Vehicle occupant protection has come a long way, but drivers and passengers continue to be injured due to the sheer physical forces that can be involved in a crash. Humans are not designed to resist the g-forces created in a severe impact, and the shell of a car can be breached by a big enough vehicle (e.g. a lorry) or point-loading in the right place (i.e. items entering the cabin through windows or pushing bodywork unevenly). This can cause many different types of injury.
This is the most common injury in a nose-to-tail collision. A vehicle hits another vehicle from behind. The passengers in the front vehicle have an impact which pushes their bodies forward, but their heads and necks snap backwards.
Modern cars have whiplash-reducing headrests, but rear-seat passengers often don’t have the same luxury. Taller passengers may be too tall for the support provided by the headrest.
Whiplash can cause a sore or stiff neck and shoulders, trapped nerves in the neck and shoulders, numbness in the neck, loss of range of motion when turning the head and headaches.
Wrist and hand injuries
If you watch a racing driver have a crash, they will remove their hands from the wheel just before impact. An impact can cause wrist fractures. If the front wheels are turned during the crash, this force is transmitted through the steering wheel which can move so violently that it can break or dislocate thumbs.
As hands and wrists are full of many smaller bones, restoring the complete range of movement and strength in the joints can take some time; it may never return to normal.
Vehicle crashes often smash the glass which then showers the vehicle occupants. This creates a cut hazard, if not from the initial impact, at least when trying to get out of the vehicle.
An impact into part of the interior of the car can also result in cuts and bruises, some of which can cause permanent scarring.
Bruises and soft tissue damage
While vehicle interiors are made as soft as possible, there are still many hard surfaces which can cause serious bruising. In a rollover situation, it is almost impossible not to hit against hard surfaces such as the windows. Airbags may inflate, but they only inflate once and then deflate, providing much less protection.
Head, face and eye injuries
The airbag will help reduce the severity of the first impact, but airbags only inflate once, so any subsequent impacts won’t be cushioned as much. In a side impact, the head will be jolted sideways and can hit the side windows. This is also bad for the neck and shoulders.
If glass shards are also in the vehicle, these can cause facial injuries.
The g-force from an impact can cause a detached retina. This results in reduced peripheral vision, blurred vision, flashes of light in one or both eyes, or a shadow over your vision and requires an operation to repair.
Your eyesight may not then meet the requirement for driving if it can’t be fixed adequately.
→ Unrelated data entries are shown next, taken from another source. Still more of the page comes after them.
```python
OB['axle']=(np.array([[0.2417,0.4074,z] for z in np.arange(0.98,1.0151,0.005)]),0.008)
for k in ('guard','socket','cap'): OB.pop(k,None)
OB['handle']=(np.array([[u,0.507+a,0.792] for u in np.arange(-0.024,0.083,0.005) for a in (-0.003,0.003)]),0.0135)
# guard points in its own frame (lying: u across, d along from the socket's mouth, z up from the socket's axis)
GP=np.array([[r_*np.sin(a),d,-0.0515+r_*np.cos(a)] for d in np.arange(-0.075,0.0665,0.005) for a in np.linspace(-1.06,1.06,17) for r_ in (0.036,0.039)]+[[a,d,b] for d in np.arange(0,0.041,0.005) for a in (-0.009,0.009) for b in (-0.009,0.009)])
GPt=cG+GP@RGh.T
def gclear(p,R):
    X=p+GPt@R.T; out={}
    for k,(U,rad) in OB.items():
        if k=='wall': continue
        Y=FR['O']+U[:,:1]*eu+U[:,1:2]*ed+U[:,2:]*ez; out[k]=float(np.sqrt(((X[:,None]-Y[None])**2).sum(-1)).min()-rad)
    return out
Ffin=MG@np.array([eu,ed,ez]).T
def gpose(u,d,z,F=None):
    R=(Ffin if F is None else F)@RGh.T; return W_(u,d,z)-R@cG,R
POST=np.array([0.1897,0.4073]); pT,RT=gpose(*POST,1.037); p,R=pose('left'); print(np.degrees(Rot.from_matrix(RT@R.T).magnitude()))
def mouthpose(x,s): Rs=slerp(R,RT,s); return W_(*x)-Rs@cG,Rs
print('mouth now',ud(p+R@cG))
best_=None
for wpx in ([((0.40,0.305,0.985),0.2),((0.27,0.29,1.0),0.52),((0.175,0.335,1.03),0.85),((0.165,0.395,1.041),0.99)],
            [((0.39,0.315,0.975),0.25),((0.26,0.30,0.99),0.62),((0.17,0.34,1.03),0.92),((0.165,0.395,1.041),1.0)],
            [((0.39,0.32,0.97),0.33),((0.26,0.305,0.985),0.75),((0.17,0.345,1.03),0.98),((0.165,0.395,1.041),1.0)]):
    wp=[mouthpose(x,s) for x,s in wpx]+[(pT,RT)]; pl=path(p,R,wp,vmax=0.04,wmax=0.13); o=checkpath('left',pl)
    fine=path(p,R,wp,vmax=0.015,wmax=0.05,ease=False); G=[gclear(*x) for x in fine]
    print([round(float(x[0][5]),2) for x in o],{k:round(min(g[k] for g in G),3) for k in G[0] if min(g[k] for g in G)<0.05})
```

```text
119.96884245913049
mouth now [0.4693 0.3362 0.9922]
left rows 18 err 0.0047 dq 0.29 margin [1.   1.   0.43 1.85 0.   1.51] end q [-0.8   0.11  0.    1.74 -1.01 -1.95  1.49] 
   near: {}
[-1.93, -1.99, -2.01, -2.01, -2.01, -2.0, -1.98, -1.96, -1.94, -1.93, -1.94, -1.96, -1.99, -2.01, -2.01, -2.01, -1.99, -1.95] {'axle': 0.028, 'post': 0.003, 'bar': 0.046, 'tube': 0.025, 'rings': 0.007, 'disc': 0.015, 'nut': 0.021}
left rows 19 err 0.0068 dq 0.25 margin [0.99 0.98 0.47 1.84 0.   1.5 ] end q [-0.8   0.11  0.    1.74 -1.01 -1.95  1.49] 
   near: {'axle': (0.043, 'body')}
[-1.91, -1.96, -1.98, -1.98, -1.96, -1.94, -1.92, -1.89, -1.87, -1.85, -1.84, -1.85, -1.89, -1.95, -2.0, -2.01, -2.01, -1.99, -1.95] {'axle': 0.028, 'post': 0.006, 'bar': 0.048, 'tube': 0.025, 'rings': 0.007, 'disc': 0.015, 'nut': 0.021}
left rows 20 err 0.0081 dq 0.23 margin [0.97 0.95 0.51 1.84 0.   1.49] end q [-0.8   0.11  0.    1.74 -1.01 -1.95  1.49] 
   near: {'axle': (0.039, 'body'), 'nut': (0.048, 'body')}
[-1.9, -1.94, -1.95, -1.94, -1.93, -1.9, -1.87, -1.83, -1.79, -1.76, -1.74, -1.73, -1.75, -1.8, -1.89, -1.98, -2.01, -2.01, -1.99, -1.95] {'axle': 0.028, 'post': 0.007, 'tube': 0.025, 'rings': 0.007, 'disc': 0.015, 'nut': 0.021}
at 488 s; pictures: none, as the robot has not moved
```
Massive deceleration forces slam the brain into the front of the skull causing a concussion or even serious, long-term brain injury.
Rib and sternum injuries
Rapid deceleration while being held in by a seatbelt can cause broken ribs or a broken sternum. Ribs can also be damaged by secondary impacts and by items hitting the back of the seats.
These injuries take a long time to heal and are debilitating due to them being painful at every breath for weeks.
Internal organ injuries
If ribs are broken, the sharp edges of the bone can tear major blood vessels leading to massive internal bleeding. It can also damage internal organs, as can the rapid deceleration.
Lap belts can cause injuries to the lower torso.
Hyperextension of the neck and back can result in spinal injuries. These can cause anything up to paralysis.
Leg and foot injuries
Like the hands, the feet contain many small bones. The pedals can cause foot injuries. A collapsing steering column can cause knee injuries (although most newer vehicles have drive-by-wire rather than a steering column, and knee airbags).
In a frontal impact, the engine can be pushed towards the cabin, bending the firewall and reducing the space in the footwell, causing crush injuries.
If the driver or passenger slides under the seatbelt (‘submarining’), this can create a bigger likelihood of leg and foot injuries; most vehicles have anti-submarining seats.
Leg and foot injuries can take a long time to return to full capacity.
Airbags have an explosive charge in them to make them inflate fast enough. This can cause superficial burns to hands, arms and face. These are unlikely to result in scarring.
Some crashes can result in a fire in the vehicle which can cause serious burns.
A serious crash can cause ongoing anxiety, driving phobias and over-cautious behaviour on the road which is then dangerous for other drivers. Counselling can help alleviate this.